Испанские могущественные короли Фердинанд и Изабелла имели тенденцию хорошо женить и выдавать замуж своих детей. Это прямо талант надо иметь, чтобы их всех так хорошо пристроить и чтобы с пользой для собственного государства. Они свою дочь Екатерину Арагонскую за двух английских королей замуж выдали: за Артура и Генриха VIII. Совершенно не имеет значения, что оба эти супружества были несчастливы. Это уже родителей не касается: делай, дочь, так, чтобы тебя муж любил, к фавориткам редко хаживал, а тем паче их королевами делал. Не сумела? Тогда пеняй на себя, родители здесь ни при чем. И вот теперь Фердинанд и Изабелла свою дочь, слишком романтичную, выдают замуж за Филиппа, императорского наместника в Нидерландах, сына знаменитого Максимилиана, и ему даже в перспективе австрийское королевство перепасть может.
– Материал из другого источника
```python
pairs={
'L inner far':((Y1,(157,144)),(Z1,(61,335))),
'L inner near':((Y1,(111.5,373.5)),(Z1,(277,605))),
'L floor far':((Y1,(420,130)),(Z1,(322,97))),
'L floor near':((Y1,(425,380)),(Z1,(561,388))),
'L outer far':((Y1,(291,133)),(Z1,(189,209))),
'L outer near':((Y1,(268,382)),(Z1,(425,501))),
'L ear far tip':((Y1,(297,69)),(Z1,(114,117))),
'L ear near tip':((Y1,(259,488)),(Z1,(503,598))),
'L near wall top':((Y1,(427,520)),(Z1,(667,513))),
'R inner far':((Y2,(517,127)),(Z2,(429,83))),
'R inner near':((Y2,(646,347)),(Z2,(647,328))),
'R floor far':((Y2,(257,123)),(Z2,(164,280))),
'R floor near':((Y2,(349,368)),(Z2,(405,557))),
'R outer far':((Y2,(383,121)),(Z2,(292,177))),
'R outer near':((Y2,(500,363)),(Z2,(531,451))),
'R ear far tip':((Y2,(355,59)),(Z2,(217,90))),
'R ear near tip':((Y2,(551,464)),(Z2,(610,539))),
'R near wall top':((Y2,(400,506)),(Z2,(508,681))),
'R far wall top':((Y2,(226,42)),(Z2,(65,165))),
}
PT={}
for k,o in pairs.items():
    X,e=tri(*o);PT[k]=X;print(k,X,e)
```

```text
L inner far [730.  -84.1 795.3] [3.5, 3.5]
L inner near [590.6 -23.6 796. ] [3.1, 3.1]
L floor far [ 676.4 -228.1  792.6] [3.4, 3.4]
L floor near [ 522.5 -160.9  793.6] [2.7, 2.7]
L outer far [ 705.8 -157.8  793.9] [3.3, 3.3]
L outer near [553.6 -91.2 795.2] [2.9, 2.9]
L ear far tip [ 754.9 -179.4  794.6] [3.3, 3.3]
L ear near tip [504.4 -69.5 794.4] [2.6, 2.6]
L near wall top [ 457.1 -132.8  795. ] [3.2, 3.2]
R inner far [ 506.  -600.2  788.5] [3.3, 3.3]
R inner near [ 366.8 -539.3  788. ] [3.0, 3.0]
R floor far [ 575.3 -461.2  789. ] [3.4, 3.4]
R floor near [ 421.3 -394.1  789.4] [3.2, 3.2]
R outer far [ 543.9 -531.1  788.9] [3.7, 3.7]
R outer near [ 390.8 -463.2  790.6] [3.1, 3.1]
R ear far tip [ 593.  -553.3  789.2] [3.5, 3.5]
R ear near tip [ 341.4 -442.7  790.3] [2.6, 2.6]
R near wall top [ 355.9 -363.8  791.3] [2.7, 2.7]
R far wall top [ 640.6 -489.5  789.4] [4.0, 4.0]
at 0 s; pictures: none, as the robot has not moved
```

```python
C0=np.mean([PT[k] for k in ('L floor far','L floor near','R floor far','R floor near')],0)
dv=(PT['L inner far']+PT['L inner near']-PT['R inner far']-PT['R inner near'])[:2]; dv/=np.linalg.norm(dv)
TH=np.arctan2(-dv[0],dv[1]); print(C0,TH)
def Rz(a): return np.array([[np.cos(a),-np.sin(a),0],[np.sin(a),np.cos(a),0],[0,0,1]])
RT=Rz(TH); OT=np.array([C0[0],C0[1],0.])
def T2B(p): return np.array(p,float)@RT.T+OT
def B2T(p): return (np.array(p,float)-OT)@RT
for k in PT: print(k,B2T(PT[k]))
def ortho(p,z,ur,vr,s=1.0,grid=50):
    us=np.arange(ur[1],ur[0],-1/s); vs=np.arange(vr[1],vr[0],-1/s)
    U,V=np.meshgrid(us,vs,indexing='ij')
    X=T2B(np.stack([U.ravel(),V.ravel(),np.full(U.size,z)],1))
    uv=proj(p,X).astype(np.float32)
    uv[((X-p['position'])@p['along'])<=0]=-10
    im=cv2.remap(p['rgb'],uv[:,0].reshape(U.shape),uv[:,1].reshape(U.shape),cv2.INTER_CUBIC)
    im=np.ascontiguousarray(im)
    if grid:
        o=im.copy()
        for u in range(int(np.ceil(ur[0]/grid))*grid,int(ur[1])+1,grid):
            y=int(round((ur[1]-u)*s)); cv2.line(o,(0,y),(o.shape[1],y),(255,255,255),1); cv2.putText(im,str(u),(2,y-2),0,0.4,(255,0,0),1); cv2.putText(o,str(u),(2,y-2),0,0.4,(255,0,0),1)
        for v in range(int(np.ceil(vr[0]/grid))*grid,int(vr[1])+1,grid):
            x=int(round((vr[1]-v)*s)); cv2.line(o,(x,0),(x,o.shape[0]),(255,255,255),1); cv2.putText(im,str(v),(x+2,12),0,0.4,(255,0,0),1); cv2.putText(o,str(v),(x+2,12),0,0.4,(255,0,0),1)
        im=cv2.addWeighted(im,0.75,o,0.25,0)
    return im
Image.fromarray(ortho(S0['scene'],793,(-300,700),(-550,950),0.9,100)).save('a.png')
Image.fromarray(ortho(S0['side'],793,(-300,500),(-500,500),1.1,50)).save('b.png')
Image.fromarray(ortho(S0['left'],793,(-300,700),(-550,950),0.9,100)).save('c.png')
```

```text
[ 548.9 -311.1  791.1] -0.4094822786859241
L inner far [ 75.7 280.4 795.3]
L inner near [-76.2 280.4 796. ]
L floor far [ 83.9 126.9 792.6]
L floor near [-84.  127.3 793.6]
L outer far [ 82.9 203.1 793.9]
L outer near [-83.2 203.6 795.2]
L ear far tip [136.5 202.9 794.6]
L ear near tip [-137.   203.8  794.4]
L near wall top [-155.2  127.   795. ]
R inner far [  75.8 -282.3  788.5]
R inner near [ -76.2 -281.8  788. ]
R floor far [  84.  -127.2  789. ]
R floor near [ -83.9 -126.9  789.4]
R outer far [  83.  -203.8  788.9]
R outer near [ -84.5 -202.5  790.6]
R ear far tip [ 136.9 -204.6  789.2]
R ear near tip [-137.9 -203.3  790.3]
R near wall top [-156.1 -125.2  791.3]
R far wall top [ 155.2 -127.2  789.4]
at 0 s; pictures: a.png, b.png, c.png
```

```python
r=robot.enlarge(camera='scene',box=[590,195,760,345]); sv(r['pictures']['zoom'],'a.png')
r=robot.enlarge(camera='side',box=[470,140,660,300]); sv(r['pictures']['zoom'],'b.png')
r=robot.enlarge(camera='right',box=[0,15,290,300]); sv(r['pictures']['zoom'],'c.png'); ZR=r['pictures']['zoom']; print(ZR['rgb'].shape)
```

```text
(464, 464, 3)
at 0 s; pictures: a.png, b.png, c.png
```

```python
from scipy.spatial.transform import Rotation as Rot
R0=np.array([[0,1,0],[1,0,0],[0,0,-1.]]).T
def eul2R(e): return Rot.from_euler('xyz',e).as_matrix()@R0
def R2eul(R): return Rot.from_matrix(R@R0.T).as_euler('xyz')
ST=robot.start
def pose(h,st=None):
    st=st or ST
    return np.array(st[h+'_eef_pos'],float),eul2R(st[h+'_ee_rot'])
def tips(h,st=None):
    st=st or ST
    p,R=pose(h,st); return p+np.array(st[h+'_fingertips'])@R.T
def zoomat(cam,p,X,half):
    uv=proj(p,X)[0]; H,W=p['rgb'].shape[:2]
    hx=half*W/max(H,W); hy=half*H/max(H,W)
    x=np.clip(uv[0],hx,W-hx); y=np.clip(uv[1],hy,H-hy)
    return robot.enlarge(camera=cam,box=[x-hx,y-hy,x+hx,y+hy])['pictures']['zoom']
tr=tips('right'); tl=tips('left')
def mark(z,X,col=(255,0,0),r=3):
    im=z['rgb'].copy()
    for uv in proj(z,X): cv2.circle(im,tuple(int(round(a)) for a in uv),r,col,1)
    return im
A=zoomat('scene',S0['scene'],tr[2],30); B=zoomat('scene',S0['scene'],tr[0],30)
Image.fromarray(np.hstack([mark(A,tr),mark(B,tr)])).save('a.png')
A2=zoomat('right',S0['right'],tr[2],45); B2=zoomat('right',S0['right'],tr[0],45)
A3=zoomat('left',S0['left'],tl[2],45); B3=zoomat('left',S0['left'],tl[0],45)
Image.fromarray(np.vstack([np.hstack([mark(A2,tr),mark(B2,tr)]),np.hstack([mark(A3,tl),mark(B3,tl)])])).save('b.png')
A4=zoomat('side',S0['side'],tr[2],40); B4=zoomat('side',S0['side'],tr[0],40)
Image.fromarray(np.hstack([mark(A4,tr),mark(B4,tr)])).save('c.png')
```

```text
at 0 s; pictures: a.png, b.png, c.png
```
Король Фердинанд II Арагонский.

Королева Изабелла Арагонская.

Филипп — красавец писаный. Вы его портрет в музеях не видели? Мы вам его опишем. Это высокий блондин с небольшой бородкой шелковистой и мягонькой и роскошными, до плеч локонами и поразительными, как озеро без дна, голубыми глазами. При этом манеры: вежливость, галантность, доброжелательность. И даже на портрете его взгляд пронизывает вас насквозь, но не иголочками-колючками, а какой-то доброй снисходительностью и всепониманием. Это, конечно, была поза хорошо воспитанного человека. Ибо в действительности Филипп холоден, черств и, кроме спорта и сексуальных удовольствий, ничем не интересовался. Но если «глаза — зеркало души», то, наверное, вот такую душу прекрасную да еще и в неотразимой земной оболочке усмотрела Иоанна в своем Филиппе, ибо влюбилась в него мгновенно, глубоко и на всю жизнь.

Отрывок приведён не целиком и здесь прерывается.